Garanties pour l'utilisation des langues officielles et non officielles

1) L'État doit assurer des conditions appropriées pour l'étude et l'usage de la langue officielle.

2) Les citoyens de la Géorgie, en conformité avec le Code administratif général de Géorgie, reçoivent les informations officielles dans la langue officielle, sauf dans les cas où celles-ci sont rédigées dans une langue non officielle.

3) Les fonctionnaires, en conformité avec la législation de la Géorgie, reçoivent leurs informations de service dans la langue officielle.

4) Les fonctionnaires sont dans l'obligation de parler la langue officielle.

En 2005, le gouvernement géorgien a créé l'École d’administration publique de Zurab Zhvania. Cet établissement a comme fonction, entre autres, d'assurer par un programme national professionnel l'amélioration des compétences linguistiques des fonctionnaires. Dans cette école d’administration, les études visent deux objectifs principaux :

a) l'enseignement de la langue nationale pour les fonctionnaires maîtrisant mal ou pas du tout le géorgien ;
b) l'initiation à la méthodologie moderne d’administration publique.

Cet établissement propose aussi aux membres appartenant aux minorités ethniques des programmes spéciaux de formation à la langue géorgienne et à la fonction publique. Il met particulièrement l'accent sur l'enseignement du géorgien aux enseignants et aux responsables publics locaux qui ne parlent pas la langue nationale.

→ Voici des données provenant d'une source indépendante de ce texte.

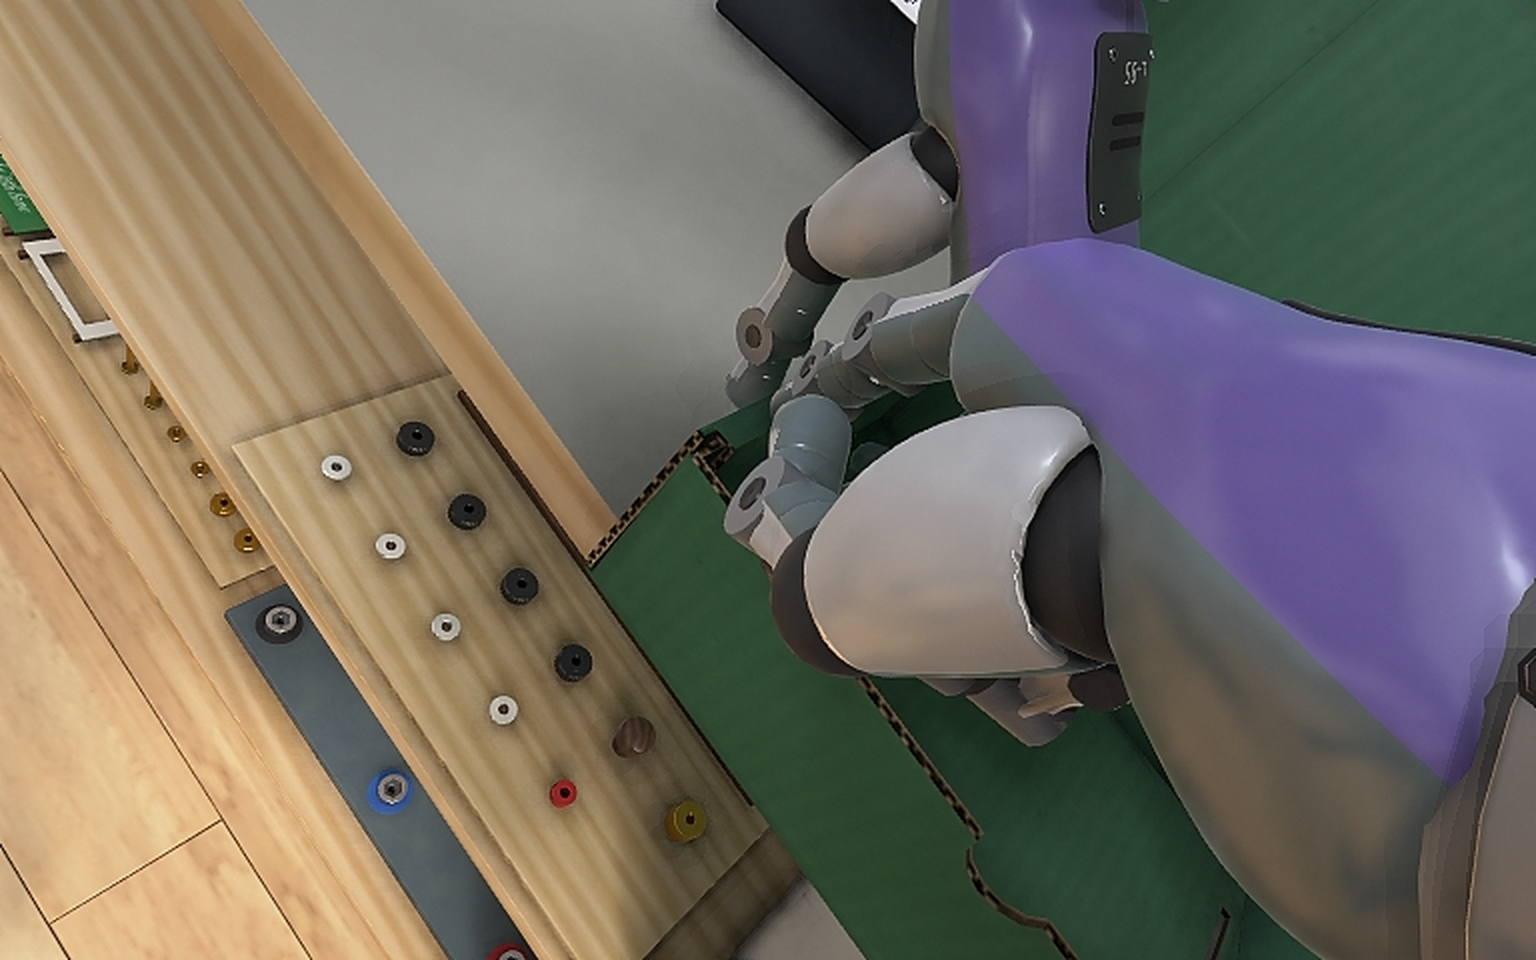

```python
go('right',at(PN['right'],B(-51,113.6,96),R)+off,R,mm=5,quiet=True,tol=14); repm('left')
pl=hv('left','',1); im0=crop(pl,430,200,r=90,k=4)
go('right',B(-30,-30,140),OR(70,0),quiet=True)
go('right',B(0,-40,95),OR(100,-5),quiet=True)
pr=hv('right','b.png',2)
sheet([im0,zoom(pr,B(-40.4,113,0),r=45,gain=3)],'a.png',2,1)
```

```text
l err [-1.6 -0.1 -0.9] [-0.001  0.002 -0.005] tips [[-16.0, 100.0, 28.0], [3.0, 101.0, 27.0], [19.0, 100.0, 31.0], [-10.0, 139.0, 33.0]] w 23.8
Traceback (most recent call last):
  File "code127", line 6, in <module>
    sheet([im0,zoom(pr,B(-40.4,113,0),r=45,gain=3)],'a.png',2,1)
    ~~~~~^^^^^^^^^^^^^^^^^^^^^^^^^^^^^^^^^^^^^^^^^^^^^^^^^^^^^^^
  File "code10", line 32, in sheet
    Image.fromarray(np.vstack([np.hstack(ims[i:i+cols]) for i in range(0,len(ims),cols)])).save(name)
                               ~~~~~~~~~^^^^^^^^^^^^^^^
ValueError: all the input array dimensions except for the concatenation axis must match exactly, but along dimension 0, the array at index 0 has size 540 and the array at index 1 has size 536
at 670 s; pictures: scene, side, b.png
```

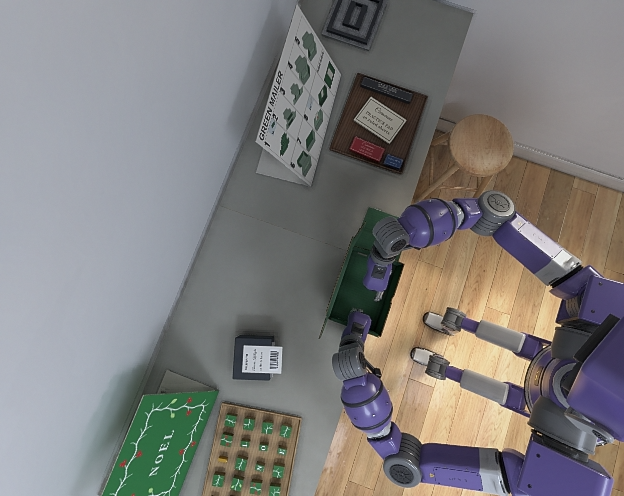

En Géorgie, conformément à l'article 26 de la Loi sur la citoyenneté (1993), l'acquisition de la citoyenneté pour un étranger exige au préalable la connaissance de la langue officielle:

Article 26

Le critère pour l'acceptation de la citoyenneté géorgienne

La citoyenneté géorgienne peut être octroyée à un citoyen étranger ou un apatride ayant l'âge légal selon la présente loi, s'il remplit les conditions suivantes:

a) résider de façon permanente sur le territoire de la Géorgie depuis les dix dernières années;
b)
connaître la langue officielle dans les limites fixées par la loi;
c) connaît l'histoire de la Géorgie dans les limites fixées par la loi;
d) avoir un emploi ou une résidence sur le territoire de la Géorgie.

Cependant, pour un ressortissant géorgien, la Loi organique sur la nationalité géorgienne (2014) interdit toute discrimination de langue ou d'appartenance nationale ou ethnique:

Article 4

Le statut juridique des ressortissants géorgiens

1) Les citoyens géorgiens sont égaux devant la loi sans distinction de race, de couleur de la peau, de langue, de sexe, de religion, d'opinions politiques ou autres, d'appartenance nationale, ethnique et sociale, d'origine, de statut social ou de fortune, de lieu de résidence ou d'autres caractéristiques.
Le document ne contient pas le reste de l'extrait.